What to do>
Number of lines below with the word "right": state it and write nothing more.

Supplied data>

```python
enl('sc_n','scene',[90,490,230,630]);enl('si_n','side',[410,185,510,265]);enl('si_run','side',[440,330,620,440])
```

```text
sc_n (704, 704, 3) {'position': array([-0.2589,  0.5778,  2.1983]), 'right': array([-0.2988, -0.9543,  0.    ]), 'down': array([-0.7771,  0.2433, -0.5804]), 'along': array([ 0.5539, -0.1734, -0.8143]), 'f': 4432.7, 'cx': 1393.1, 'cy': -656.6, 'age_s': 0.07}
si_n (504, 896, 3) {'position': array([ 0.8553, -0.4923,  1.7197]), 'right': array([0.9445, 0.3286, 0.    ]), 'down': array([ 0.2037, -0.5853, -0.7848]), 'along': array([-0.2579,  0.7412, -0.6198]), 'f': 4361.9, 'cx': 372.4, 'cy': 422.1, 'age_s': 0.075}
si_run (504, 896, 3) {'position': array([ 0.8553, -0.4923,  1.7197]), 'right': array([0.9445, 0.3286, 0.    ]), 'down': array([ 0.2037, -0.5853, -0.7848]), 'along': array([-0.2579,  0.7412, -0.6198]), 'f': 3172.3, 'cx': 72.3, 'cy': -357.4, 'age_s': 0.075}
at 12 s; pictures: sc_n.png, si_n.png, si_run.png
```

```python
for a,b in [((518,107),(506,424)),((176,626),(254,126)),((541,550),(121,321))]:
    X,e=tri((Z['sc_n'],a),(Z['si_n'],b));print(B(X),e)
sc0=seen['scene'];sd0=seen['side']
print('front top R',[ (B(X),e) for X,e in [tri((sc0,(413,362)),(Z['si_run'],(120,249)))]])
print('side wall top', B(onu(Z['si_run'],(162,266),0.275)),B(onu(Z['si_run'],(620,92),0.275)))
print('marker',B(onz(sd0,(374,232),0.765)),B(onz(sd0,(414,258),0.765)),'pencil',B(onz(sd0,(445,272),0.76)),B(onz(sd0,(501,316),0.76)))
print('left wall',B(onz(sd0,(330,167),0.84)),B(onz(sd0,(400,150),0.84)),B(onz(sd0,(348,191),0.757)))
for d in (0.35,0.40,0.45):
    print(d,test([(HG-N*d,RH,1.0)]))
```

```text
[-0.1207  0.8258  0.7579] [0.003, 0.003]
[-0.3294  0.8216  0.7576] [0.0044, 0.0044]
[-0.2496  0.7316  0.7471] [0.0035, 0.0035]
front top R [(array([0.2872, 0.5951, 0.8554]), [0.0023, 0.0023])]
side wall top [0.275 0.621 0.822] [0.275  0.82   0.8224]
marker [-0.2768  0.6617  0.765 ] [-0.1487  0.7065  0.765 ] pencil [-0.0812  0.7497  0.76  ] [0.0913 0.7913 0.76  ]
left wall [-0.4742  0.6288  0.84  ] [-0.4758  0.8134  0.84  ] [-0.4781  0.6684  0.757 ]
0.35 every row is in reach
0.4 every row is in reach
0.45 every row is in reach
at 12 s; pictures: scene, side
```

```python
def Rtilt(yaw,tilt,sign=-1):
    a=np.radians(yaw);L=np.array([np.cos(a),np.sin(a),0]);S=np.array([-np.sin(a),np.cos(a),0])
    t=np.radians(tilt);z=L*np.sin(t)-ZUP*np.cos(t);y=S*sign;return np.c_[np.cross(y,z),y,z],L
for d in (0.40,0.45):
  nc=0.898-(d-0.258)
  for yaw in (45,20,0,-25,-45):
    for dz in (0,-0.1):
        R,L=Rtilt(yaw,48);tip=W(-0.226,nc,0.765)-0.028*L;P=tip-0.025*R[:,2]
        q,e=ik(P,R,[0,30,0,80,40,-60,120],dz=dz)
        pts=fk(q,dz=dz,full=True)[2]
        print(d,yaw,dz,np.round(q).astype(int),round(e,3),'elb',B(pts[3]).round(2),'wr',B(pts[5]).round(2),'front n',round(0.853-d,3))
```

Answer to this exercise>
3